L’esperto chiede di non fare allarmismi: «Oggi si confonde il termine aviaria tra i virus scoperti negli uccelli e quelli dell’aviaria del 2005, che invece erano virus capaci di aggredire l’uomo. In questo caso al massimo potrebbe colpire il pollame e comunque rimane confinato tra gli uccelli selvatici ed eventualmente tra gli animali domestici». Quindi nessun tipo di trasmissione all’uomo? «Vorrei innanzitutto tranquillizzare. Salvo prova contraria, direi proprio di no, si diffonde - spiega l’esperto - solo tra animali selvatici. L’unico virus H5 capace di fare questo, dimostrato a oggi è solo l’H5N1, quello del 2006-2007 di Hong Kong». Il monitoraggio quindi si sposta sulle riserve naturale popolate da migliaia di uccelli. «L’anno scorso abbiamo effettuato monitoraggi sulla ricerca sull’ecologia dei virus, essendo quest’oasi molto adatta perché è una via di incroci di migratori verso l’Est Europa e strategica per noi - racconta Delogu - Abbiamo campionato centinaia di anatre selvatiche, indagini e il sottotipo incriminato H5N5 non era mai presente. L’ultimo campionamento è stato fatto il 20 dicembre, abbiamo analizzato tutti il materiale prelevato da germani reali che vivevano alla Cona, inanellati, liberi, soggetti selvatici che rivengono temporaneamente catturati, erano anch’essi negativi».

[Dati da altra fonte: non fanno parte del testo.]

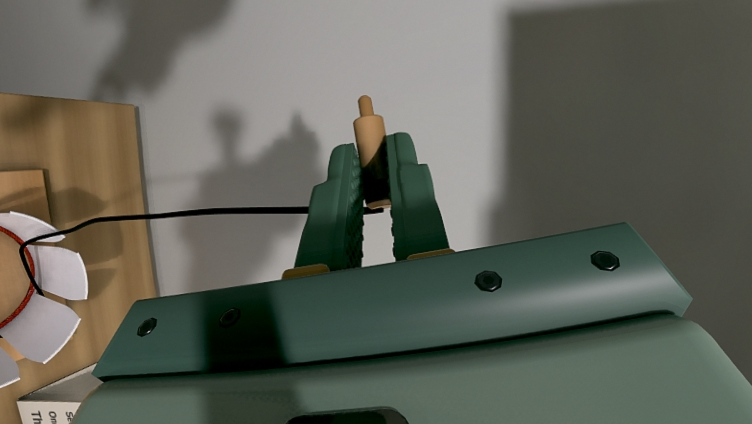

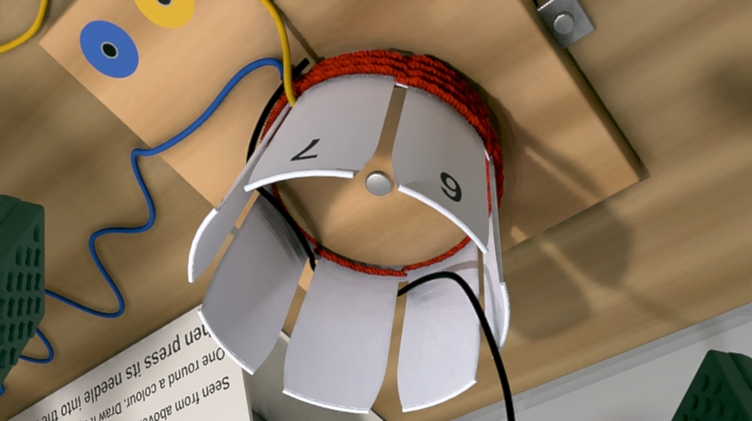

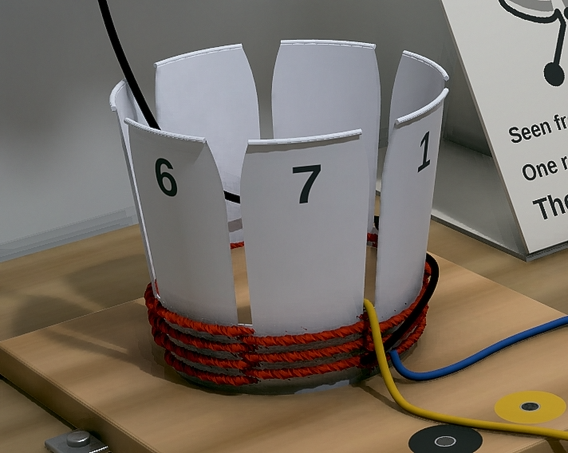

Come spiegare dunque il caso del fischione della valle Artalina? «Per l’animale trovato a Grado, con molta probabilità non si tratta neanche di un virus nell’area della riserva, ma proveniente dall’Est Europa - sottolinea Delogu - associato anche ai cambiamenti climatici di questi giorni, con l’abbassamento drastico delle temperature». Ecco che il direttore della Stazione Biologica della Cona, Fabio Perco, naturalista e docente universitario di Veterinaria, si concentra sul pericolo di possibili morie nell’ambito di allevamenti e l’ipotesi, già a suo tempo ventilata da alcuni ma fortunatamente non verificatasi, di una mutazione dei virus aviari ad alta patogenicità, mediata dagli allevamenti intensivi, tale da superare prima la barriera animale-uomo. «Uno scenario apocalittico, finora smentito dai fatti, che dovrebbe invitare a non diffondere inutili ed infondati allarmismi, come già avvenuto una decina di anni or sono. Quali sono le vittime causate dai virus? Gli stessi uccelli acquatici selvatici - spiega Perco - I virus se altamente patogeni, uccidono direttamente l’animale infetto. Un meccanismo di auto-selezione: uccidendo l’ospite, che in natura vive comunque a concentrazioni basse il virus elimina anche la possibilità di diffondersi. Diverso è il rischio negli allevamenti intensivi».